Ironically, it’s not until you’re put in a position to sit and talk to someone for an hour that you realize how rarely you actually do that. After a few weeks in jail, I commented to my wife that I had to think about what I was saying so I wouldn’t repeat myself because there was always two hours of visits, at least a 15-minute phone call every day and I probably wrote a dozen multi-page letters to her while I was in jail as well. There’s just so much you can say when nothing is happening in your life.

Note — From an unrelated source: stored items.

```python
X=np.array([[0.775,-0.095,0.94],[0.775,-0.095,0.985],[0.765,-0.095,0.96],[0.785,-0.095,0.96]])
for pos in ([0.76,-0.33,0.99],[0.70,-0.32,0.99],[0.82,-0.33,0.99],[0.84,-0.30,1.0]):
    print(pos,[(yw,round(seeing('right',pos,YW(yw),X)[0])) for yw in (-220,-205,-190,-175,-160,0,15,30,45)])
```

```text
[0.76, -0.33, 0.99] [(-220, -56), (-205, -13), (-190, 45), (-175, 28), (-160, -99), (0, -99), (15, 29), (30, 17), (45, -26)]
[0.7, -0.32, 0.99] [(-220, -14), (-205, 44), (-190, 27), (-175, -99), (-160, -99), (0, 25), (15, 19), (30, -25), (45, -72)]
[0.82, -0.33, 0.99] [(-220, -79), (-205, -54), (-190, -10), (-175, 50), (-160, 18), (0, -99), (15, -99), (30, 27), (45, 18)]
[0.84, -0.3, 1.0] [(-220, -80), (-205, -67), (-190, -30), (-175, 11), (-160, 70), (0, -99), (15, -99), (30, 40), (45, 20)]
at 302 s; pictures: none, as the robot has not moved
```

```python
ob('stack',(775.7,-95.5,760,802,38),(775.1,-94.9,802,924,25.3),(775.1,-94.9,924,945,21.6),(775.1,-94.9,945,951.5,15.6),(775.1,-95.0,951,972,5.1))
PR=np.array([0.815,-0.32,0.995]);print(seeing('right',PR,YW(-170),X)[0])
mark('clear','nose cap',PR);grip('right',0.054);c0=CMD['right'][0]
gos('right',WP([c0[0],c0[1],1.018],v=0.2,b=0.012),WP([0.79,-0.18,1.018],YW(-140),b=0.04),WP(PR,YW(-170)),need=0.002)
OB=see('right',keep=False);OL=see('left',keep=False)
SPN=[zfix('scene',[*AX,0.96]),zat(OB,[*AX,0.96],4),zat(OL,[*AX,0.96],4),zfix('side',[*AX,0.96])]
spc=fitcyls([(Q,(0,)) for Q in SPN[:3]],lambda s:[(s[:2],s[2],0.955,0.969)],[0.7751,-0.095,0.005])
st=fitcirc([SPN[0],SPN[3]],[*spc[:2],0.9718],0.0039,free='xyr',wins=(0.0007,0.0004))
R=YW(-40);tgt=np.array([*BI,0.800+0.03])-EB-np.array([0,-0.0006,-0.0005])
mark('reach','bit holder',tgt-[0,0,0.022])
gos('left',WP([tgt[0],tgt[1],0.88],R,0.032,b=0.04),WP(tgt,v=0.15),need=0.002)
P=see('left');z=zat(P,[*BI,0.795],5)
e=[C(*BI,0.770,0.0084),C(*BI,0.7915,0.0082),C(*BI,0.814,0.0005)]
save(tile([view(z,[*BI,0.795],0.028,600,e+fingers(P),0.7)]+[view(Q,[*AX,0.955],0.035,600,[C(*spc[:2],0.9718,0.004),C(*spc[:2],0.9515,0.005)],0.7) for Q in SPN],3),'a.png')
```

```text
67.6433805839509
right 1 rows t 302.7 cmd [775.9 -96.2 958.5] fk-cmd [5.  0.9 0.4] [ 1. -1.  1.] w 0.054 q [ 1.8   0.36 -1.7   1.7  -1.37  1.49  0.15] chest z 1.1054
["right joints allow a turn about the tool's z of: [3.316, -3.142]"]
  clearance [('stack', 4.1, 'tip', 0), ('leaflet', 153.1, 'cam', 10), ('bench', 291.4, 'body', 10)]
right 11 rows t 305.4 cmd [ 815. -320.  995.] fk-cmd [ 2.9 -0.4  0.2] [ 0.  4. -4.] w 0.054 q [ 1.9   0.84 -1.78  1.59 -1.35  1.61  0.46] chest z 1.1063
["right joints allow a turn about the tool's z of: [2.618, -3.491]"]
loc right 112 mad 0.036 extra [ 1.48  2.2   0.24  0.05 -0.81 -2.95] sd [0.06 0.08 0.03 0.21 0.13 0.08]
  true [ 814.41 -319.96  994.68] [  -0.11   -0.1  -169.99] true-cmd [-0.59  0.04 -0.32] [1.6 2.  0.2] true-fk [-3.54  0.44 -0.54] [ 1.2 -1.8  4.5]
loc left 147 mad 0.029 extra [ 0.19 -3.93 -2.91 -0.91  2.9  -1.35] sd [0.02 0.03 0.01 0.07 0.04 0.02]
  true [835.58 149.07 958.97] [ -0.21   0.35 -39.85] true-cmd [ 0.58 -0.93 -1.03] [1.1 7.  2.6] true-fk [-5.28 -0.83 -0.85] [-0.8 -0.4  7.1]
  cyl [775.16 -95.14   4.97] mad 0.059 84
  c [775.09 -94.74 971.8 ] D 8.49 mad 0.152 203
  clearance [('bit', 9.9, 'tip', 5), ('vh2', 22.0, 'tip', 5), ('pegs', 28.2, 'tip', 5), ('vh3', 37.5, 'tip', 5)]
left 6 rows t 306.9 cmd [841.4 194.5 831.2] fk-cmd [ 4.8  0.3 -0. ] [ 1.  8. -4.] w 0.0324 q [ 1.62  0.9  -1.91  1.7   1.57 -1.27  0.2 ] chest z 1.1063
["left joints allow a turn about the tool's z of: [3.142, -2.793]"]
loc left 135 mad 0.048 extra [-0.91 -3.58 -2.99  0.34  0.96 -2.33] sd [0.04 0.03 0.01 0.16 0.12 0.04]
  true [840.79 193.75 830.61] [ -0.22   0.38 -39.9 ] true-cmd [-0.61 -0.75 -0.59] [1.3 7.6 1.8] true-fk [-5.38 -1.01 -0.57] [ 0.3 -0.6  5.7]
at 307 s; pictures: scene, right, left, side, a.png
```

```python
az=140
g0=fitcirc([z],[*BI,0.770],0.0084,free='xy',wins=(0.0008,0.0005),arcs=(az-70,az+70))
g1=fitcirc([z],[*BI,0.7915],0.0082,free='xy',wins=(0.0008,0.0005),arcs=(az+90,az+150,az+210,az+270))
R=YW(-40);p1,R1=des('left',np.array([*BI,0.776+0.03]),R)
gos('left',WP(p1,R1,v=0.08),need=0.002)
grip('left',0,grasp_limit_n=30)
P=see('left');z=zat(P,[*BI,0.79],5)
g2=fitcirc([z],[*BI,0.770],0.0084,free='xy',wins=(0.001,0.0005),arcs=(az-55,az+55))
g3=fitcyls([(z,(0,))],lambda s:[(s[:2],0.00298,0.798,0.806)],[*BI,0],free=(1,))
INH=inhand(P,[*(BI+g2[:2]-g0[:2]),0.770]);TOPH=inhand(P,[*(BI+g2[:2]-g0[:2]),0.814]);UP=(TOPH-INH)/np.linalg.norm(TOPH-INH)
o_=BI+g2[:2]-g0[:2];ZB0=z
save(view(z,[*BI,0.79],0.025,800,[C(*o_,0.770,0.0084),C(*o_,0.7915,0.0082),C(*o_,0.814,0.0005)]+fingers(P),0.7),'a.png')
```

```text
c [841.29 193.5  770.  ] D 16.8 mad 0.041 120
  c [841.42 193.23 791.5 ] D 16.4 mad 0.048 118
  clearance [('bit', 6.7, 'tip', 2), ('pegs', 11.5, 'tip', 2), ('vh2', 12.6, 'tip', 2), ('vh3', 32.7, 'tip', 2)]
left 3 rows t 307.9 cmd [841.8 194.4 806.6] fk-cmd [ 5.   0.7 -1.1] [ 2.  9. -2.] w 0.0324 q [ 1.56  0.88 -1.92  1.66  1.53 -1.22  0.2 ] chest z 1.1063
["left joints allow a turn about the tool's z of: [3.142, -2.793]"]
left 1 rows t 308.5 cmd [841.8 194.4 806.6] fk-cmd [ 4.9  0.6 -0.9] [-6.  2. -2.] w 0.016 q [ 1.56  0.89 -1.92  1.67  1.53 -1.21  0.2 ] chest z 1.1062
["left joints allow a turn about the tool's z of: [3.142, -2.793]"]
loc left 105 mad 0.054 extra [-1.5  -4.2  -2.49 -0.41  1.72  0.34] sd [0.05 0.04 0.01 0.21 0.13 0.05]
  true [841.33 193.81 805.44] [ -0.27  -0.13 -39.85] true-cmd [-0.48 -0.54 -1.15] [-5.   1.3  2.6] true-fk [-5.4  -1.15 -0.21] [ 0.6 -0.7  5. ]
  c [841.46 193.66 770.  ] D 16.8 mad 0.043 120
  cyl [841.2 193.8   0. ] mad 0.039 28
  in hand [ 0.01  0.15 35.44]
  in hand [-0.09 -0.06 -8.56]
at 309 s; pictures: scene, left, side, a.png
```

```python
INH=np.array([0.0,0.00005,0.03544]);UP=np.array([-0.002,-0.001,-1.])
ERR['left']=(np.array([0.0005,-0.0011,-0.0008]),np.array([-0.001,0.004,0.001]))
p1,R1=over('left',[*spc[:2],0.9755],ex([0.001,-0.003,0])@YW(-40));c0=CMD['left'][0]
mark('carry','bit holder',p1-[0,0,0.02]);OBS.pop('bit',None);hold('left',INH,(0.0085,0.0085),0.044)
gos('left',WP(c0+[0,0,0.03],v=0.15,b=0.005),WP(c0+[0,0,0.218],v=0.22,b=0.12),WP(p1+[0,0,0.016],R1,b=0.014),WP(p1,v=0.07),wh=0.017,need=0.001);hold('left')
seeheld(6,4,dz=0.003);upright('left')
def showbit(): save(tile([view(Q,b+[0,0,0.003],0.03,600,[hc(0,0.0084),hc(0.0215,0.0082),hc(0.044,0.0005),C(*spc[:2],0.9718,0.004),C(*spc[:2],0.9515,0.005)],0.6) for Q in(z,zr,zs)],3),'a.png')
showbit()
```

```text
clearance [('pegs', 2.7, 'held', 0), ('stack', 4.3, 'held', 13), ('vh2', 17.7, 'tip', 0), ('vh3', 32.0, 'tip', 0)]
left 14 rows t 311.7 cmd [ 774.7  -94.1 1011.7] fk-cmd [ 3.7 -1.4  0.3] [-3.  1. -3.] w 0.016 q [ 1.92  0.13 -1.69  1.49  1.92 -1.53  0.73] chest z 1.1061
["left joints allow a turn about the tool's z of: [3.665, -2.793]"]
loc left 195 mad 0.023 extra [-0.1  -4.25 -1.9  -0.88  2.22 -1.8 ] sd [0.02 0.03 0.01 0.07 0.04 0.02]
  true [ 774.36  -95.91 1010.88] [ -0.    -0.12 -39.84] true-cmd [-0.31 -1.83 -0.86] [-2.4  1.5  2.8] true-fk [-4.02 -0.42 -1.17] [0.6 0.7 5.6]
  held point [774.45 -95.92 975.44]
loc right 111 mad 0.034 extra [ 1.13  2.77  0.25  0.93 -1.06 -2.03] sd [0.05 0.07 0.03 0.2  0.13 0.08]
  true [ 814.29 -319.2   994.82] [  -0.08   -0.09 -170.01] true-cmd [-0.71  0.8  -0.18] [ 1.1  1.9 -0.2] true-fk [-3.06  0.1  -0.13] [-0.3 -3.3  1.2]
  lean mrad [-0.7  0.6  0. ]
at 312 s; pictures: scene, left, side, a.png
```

I kept having to remind my mother that fact when she’d ask how things were going. Nothing ever changed, so I didn’t have much to say. There wasn’t a lot of negative or positive to talk about. It’s hard enough to come up with an hour of material on the outside, where my life was busy, much less to try and generate talking points in a place that is all about boring routine.

I was always happy to see my visitors and several other friends offered to visit, but I was allowed just so many on my list. The best visits were when I was sitting in the contact room on one side and my kids and wife were on the other and we were near a window where we could look out and see a spot that we’d drive by multiple times a day when things were normal. We could tease each other a little, laugh and it was a brief respite from the actuality of the situation. That was like finding gold in a coal mine.

Remember, this all happened because I let my alcohol and pornography addictions get out of control. I never thought they would. I managed to hide them for 20 years, but you can’t hide things forever. If you don’t take care of your problem, jail is where you could end up. If it can happen to me, it can happen to anyone. Get help.